La sinistra, targata PD, quella del Rolex per intendersi, dà più l’idea di essere a metà di una novella Donna Prassede, la mitica ficcanaso manzoniana intenta nel far passare come bene altruismo la propria sete di potere,  o una trans delle Cascine di Firenze pronta ad allargare le cosce a tutti nascondendo il pacco. Che c’è, eccome se c’è, come sorpresa finale. Nel mentre il segretario Letta (si, quello dei 900 milioni di euro condonati, dal suo Governo, all’industria delle slot machine) brancola a tutto campo cercando improponibili accordi tra uno slogan demenziale e l’altro, noi italiani saremmo ancora in attesa di capire come faremo nel pagare le prossime bollette poiché,  nel frattempo,  nella vertigine dell’aumento dei prezzi, nelle pensioni da fame, nella povertà avanzante, nelle tasse stratosferiche, nella voragine del debito pubblico,  il segretario piddino non si degna nemmeno una parola. Lotta al fascismo a parte. Che non c’è più da 80 anni. Ma il prode segretario piddino pare una barzelletta per i suo cinguettio in un Twitter: viva le devianze. Una volta, da quelle parti, cantavano avanti popolo, oggi sulle devianze cosa intonerebbero? 
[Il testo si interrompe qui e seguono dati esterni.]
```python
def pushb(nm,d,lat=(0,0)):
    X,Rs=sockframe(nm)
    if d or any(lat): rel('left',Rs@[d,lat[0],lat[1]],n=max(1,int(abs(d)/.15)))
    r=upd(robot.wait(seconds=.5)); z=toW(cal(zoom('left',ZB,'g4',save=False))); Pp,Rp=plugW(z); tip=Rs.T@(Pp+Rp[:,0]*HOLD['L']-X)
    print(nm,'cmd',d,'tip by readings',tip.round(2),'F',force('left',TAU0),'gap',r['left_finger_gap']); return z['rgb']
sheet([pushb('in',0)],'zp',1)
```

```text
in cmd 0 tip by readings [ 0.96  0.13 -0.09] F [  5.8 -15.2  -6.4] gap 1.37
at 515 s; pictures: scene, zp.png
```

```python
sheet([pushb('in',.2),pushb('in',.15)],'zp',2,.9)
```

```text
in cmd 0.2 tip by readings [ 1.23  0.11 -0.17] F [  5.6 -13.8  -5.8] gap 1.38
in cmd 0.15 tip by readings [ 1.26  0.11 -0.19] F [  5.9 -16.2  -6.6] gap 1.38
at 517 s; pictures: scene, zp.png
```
Calo un velo pietoso coinvolgendo pure la Meloni la quale, definendo devianza l’obesità, è stata capace di fare incazzare pure Adinolfi e Giuliano Ferrara.  Giorgina delle mie brame, pensa un po’ di più quando posti sui social e magari se ti astenessi dallo scrivere sarebbe meglio per tutti. Non ti è bastato, Giorgina, genufletterti all’America, all’Europa ed alla Nato, schifando il fascismo per accontentare le capre ignoranti ed i cavoli soloni? Come se non fosse stato sufficiente lo inchinarti a 90° davanti alle richieste dei partner’s di questo centrodestra democratico (e cristiano), togliendo dalle candidature personaggi di valore –ed amati dalla gente- come l’Ing. Raffaele Latrofa, a Pisa, oppure un Nello Musumeci dalla Regione Sicilia dove avrebbe rivinto a mani basse. Potrei continuare con altri mille nomi di militanti veri ed impegnati ma mi soffermo meno conosciuti, nel citare un Alessandro Mingardi di Brescia ed un Massimiliano Catini di Passoscuro  ai quali hai preferito, cara Giorgia, un Tremonti lontano anni luce dalla Fiamma che intenderesti rappresentare sul tuo logo. In Italia manca una destra sociale, diciamo la verità!
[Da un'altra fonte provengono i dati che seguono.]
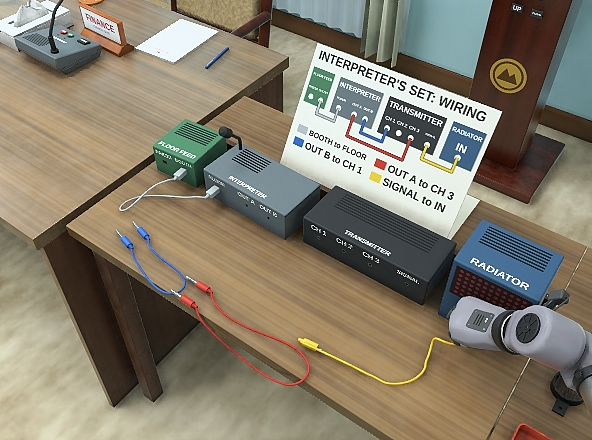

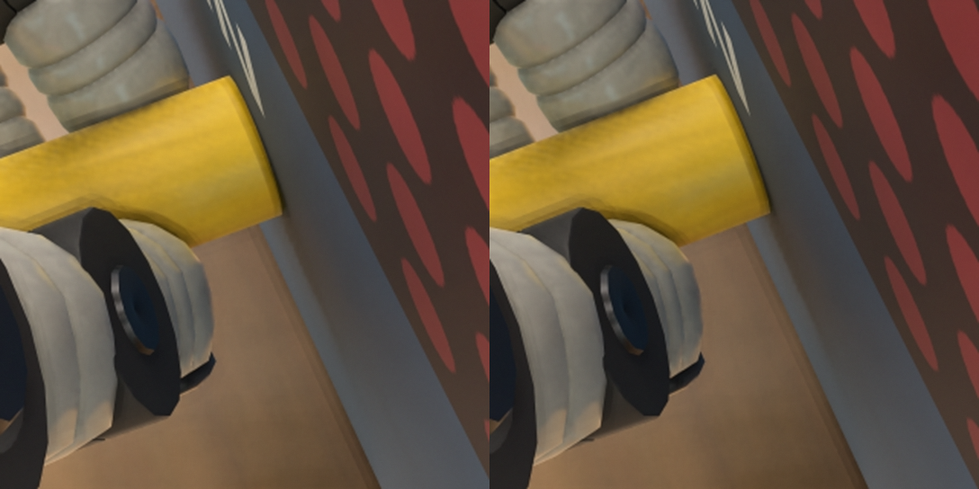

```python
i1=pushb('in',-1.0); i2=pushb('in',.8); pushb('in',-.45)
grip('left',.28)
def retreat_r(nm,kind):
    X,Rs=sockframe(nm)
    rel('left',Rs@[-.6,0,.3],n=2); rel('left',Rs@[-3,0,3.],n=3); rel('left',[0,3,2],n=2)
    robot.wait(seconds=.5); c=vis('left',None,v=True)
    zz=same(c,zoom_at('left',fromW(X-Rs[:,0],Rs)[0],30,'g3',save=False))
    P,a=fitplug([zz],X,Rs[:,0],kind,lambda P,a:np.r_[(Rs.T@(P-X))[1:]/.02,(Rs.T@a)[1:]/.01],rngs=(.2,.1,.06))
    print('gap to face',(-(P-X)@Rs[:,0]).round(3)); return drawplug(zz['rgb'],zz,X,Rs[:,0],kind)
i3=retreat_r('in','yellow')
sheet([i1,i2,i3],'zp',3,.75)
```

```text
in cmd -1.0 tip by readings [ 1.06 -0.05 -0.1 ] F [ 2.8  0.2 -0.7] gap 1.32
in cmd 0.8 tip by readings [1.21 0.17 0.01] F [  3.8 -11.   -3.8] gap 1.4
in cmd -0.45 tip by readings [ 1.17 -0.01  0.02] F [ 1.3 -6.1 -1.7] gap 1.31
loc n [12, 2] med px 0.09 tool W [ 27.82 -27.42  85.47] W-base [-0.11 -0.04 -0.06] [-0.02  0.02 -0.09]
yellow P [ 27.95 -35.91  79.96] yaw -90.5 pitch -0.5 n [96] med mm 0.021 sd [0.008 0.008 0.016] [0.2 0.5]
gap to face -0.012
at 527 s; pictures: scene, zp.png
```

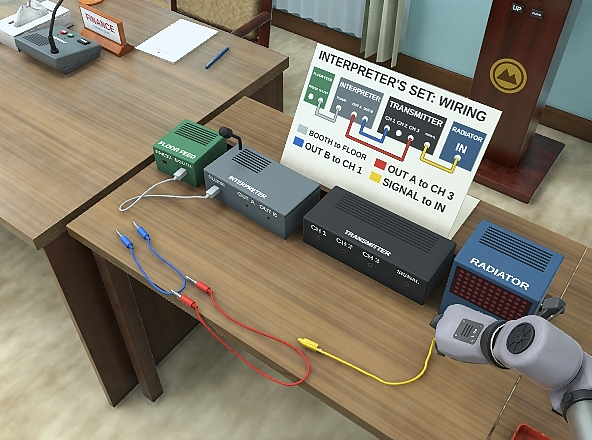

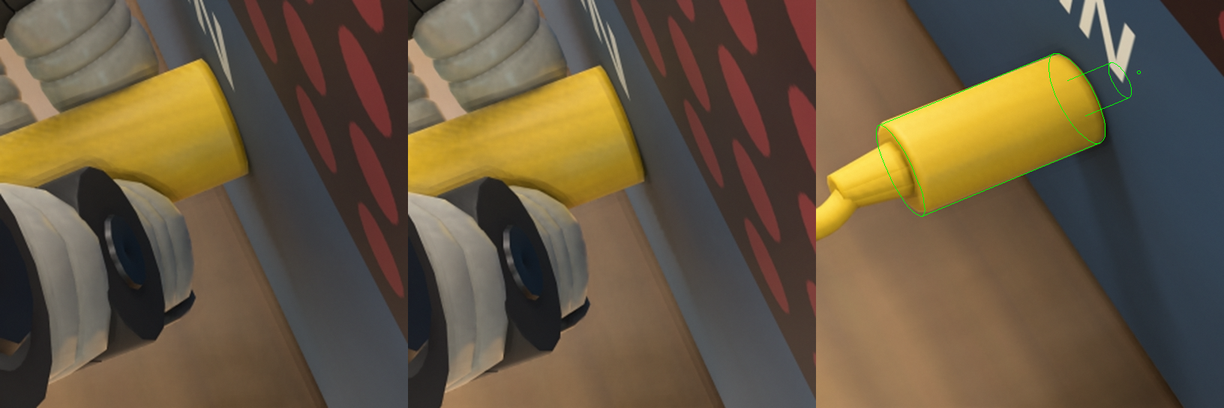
Se andrò a votare, e sottolineo la congiunzione condizionale, lo farò non solo turandomi il naso, per citare il grande Indro Montanelli, ma pure calandomi i calzoni mostrando il lato b.

Per quanto riguarda la police del mondo, ovvero l’America, sempre pensato che la mancata elezione di Trump sia la panacea per i nuovi conflitti e che Biden sia una sciagura pareva chiaro fin dalla sua prima intervista quando bollò Putin come un criminale.

L’America guerrafondaia sta facendo il suo, essa si trova in una situazione economica disperata e ben sappiamo come, le guerre, portino morti a noi e dollari a loro. Per quanto riguarda il Belpaese siamo in una posizione di genuflessione davanti agli eredi di Lincoln, per chi l’avesse dimenticato perdemmo la guerra ma non solo quella: pure la dignità.

La dignità perduta nel mancato rispetto del patto di Yalta permettendo ai seguaci della bandiera a Stelle e strisce di mantenere le loro basi militari in Italia seppure sotto secondo (loro) nome: Nato. Perdemmo la dignità barattando i morti del Cermis con la Baraldini e con la restituzione da “innocente” di Amanda Knox per la quale, il giorno prima della sentenza, il NY Times non mancò di uscire a caratteri cubitali invocando i Marines per liberarla.

Che altro aggiungere? In Italia manca un Craxi, certo, perché no? Manca uno statista capace di saper imporre i diritti degli italiani, di saper difendere gli interessi degli italiani, un leader capace di onorare la nostra Patria e la nostra storia.

Manca un Uomo della Provvidenza, diciamola tutta, ma pare si sia stancata pure la Provvidenza. L’ultimo inviato l’abbiamo tradito. Anche lui.

Settembre, andiamo, è l’ora di tornare a votare. Si, ma per chi?